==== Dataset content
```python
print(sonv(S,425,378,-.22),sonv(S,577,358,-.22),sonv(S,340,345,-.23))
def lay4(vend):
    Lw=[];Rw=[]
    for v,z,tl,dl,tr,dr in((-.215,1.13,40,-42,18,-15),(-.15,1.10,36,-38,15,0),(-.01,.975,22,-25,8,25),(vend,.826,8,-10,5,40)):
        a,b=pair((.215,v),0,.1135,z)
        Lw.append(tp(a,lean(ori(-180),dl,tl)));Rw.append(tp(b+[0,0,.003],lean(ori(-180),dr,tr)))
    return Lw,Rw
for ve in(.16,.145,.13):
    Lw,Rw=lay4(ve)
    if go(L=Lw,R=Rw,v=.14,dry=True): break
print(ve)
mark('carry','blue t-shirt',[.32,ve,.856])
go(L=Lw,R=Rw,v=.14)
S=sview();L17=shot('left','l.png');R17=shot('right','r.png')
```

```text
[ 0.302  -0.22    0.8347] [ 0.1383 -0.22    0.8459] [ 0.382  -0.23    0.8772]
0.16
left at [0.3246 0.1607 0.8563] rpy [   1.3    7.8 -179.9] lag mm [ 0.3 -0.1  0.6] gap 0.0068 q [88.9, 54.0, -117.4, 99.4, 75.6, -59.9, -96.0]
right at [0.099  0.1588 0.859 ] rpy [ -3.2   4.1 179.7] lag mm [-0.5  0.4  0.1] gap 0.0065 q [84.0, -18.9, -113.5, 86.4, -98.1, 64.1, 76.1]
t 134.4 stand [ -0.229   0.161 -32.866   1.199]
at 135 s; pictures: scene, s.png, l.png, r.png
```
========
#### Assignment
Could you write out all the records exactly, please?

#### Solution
```python
print(sonv(S,425,378,-.22),sonv(S,577,358,-.22),sonv(S,340,345,-.23))
def lay4(vend):
    Lw=[];Rw=[]
    for v,z,tl,dl,tr,dr in((-.215,1.13,40,-42,18,-15),(-.15,1.10,36,-38,15,0),(-.01,.975,22,-25,8,25),(vend,.826,8,-10,5,40)):
        a,b=pair((.215,v),0,.1135,z)
        Lw.append(tp(a,lean(ori(-180),dl,tl)));Rw.append(tp(b+[0,0,.003],lean(ori(-180),dr,tr)))
    return Lw,Rw
for ve in(.16,.145,.13):
    Lw,Rw=lay4(ve)
    if go(L=Lw,R=Rw,v=.14,dry=True): break
print(ve)
mark('carry','blue t-shirt',[.32,ve,.856])
go(L=Lw,R=Rw,v=.14)
S=sview();L17=shot('left','l.png');R17=shot('right','r.png')
```

```text
[ 0.302  -0.22    0.8347] [ 0.1383 -0.22    0.8459] [ 0.382  -0.23    0.8772]
0.16
left at [0.3246 0.1607 0.8563] rpy [   1.3    7.8 -179.9] lag mm [ 0.3 -0.1  0.6] gap 0.0068 q [88.9, 54.0, -117.4, 99.4, 75.6, -59.9, -96.0]
right at [0.099  0.1588 0.859 ] rpy [ -3.2   4.1 179.7] lag mm [-0.5  0.4  0.1] gap 0.0065 q [84.0, -18.9, -113.5, 86.4, -98.1, 64.1, 76.1]
t 134.4 stand [ -0.229   0.161 -32.866   1.199]
at 135 s; pictures: scene, s.png, l.png, r.png
```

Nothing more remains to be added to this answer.